Three years later, Zeke returns to Erinsborough to catch up with Susan and Karl, and surprise Kate Ramsay (Ashleigh Brewer) on her birthday. He is devastated when she is shot and dies. When Zeke begins acting strangely, Karl becomes determined to find out what is going on. After seeing Zeke with another guy, Karl suspects Zeke might be gay. Zeke sits Karl and Susan down to tell them that he has met someone, a girl, and they are getting married that same day. Zeke explains that his visa is running out and by getting married, he will be able to stay in England permanently. His fiancée, Victoria (Sophie Emberson-Bain), arrives to meet with Karl and Susan, who give the pair their blessing. Zeke and Victoria then marry and return to London after the ceremony.

==In other media==
In 2009, Neighbours became the first Australian series to establish Twitter accounts for its characters.

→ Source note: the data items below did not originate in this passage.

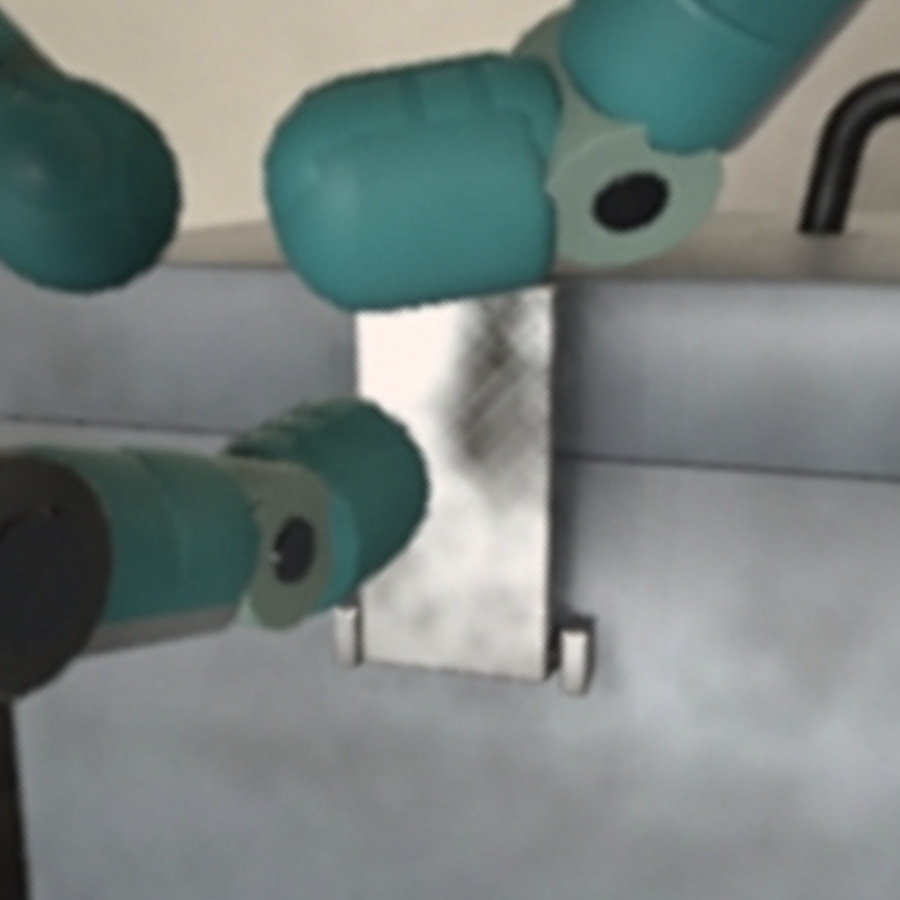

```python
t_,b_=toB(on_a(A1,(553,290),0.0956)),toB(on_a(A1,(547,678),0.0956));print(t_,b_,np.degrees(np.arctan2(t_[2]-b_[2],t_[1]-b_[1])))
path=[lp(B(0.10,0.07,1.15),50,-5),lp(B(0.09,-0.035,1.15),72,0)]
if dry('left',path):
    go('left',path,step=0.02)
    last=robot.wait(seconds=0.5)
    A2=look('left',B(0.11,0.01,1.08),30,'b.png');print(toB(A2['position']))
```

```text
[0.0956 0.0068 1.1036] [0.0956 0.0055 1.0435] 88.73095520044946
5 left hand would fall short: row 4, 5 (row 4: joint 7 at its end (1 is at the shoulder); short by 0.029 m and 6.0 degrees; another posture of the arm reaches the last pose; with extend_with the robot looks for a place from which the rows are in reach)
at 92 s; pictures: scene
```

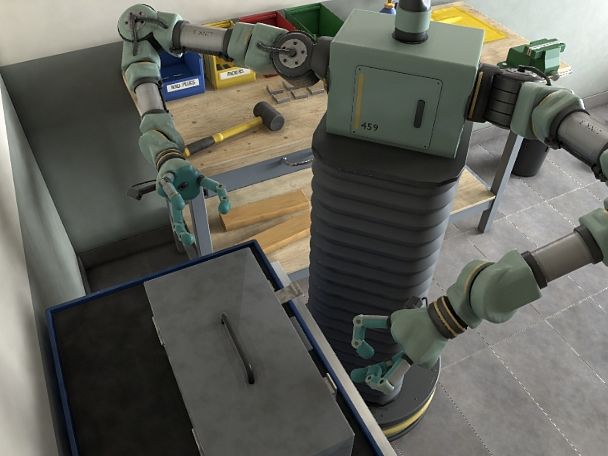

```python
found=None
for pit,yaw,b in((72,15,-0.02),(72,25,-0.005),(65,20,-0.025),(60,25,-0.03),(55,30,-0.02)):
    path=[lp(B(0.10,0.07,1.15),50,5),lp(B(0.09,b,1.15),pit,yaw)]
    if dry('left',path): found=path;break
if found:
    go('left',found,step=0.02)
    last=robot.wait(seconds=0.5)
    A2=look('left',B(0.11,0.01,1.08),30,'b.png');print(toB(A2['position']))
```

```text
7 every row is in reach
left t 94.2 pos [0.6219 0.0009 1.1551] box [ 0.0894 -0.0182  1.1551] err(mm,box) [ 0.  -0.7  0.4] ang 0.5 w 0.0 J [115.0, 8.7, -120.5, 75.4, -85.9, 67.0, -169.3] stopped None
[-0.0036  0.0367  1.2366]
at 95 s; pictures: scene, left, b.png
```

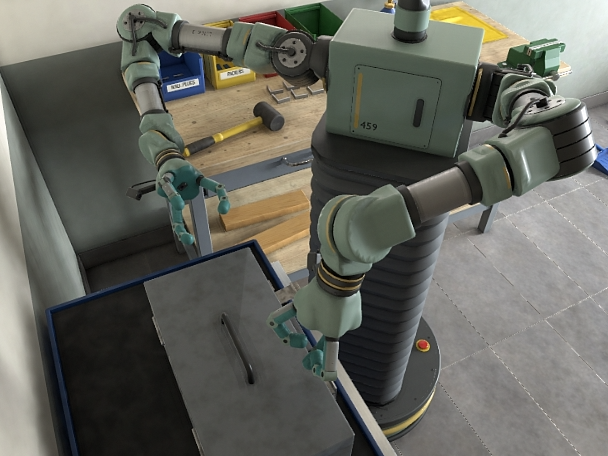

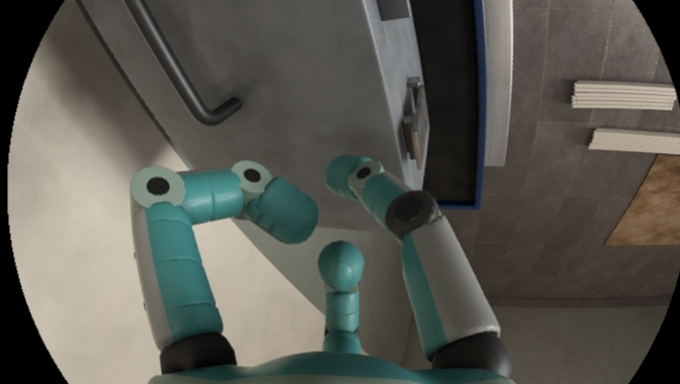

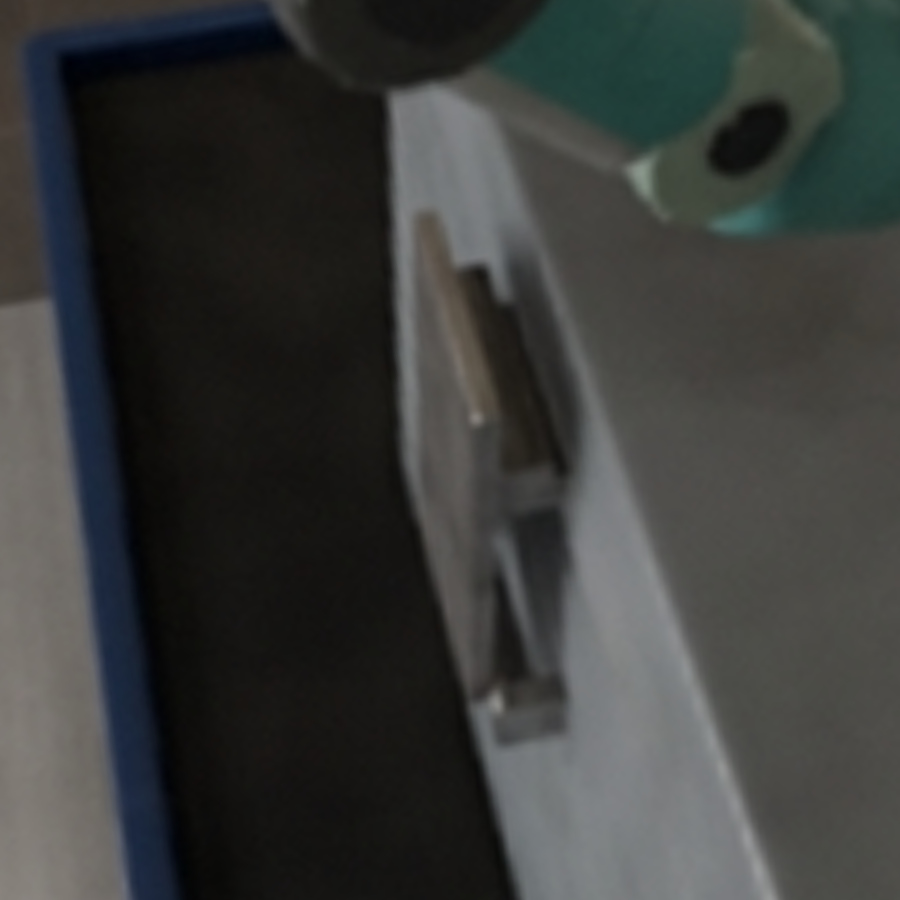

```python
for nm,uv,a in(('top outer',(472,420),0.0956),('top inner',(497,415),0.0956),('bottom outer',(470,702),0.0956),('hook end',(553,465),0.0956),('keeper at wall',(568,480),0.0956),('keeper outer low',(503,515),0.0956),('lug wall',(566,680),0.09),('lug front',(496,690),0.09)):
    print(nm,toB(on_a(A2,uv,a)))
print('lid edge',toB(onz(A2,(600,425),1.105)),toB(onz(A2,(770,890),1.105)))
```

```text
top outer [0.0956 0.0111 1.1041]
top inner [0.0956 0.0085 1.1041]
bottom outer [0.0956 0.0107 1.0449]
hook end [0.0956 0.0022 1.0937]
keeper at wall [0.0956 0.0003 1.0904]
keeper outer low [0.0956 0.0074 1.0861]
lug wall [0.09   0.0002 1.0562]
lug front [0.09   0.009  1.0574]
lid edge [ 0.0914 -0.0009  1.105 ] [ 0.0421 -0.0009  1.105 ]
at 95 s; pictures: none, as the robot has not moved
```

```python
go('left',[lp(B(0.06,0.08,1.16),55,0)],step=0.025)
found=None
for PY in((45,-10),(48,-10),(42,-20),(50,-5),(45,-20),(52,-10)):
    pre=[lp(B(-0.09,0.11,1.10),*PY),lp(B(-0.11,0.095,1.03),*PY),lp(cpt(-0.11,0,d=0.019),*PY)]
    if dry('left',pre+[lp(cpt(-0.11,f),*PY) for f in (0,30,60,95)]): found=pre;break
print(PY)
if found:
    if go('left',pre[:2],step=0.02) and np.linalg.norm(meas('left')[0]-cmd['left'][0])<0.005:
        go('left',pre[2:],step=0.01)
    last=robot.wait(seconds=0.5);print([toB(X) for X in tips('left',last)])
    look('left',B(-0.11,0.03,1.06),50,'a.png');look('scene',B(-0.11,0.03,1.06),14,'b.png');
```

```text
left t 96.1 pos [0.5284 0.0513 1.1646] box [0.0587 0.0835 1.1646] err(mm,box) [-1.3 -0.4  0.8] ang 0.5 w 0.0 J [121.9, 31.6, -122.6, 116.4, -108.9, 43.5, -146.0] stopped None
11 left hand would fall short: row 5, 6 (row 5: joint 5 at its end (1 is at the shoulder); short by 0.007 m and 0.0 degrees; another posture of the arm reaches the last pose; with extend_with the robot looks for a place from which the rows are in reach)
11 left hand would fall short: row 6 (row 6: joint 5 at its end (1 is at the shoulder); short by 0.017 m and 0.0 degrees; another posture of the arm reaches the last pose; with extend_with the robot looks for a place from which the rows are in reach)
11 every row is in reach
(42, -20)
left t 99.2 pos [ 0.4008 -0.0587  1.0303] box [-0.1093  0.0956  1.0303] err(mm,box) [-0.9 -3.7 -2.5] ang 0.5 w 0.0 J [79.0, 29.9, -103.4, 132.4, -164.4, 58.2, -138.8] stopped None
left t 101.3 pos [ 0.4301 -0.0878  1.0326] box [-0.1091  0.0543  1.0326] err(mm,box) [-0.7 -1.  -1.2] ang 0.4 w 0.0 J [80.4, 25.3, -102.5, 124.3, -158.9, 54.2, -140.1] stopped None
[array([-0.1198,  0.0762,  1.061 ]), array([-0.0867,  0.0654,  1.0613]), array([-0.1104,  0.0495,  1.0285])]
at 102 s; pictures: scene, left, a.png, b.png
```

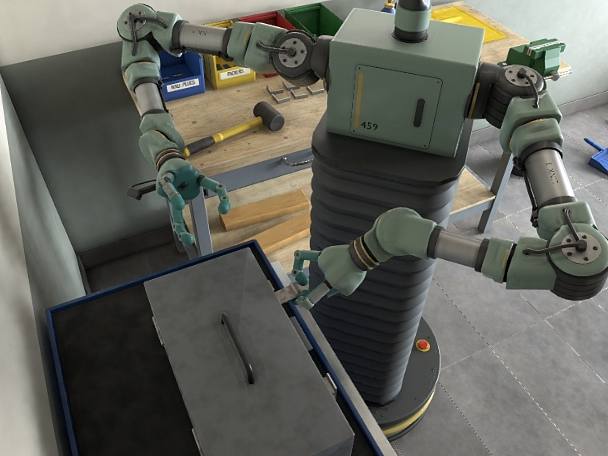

Zeke was one of four characters to have an account set up, with the others being Declan, Donna and Ringo. They began sending daily updates to their fans, which are "complementary to the show's on-air storylines". FremantleMedia Enterprises vice-president of licensing Ben Liebmann said, "We thought it was a really great way to continue or allow the audience to engage with the Neighbours world off-screen". The messages are overseen by the Fremantle digital team, which is integrated with the story department of the Neighbours production team.

==Reception==
For his portrayal of Zeke, Werkmeister was nominated for Best Young Actor at the 2008 Inside Soap Awards. Conrad Walters from The Sydney Morning Herald branded the character "Zeke the Freak". Ruth Deller from entertainment website Lowculture profiled Zeke in one of her monthly columns featuring popular and unpopular soap opera characters. She called him irritating stating, "I have often stuck up for Zeke in the past whilst others have derided him. After all, losing both parents at a young age and having Katya, Rachel and Libby for sisters seem fairly good reasons for him acting like an arse. I don’t even mind the OCD storyline, though I suspect I'm in a minority there. However, even I have to concede that he's been acting like a twat lately, and mooning over Sunny, of all people, is not going to win me back around."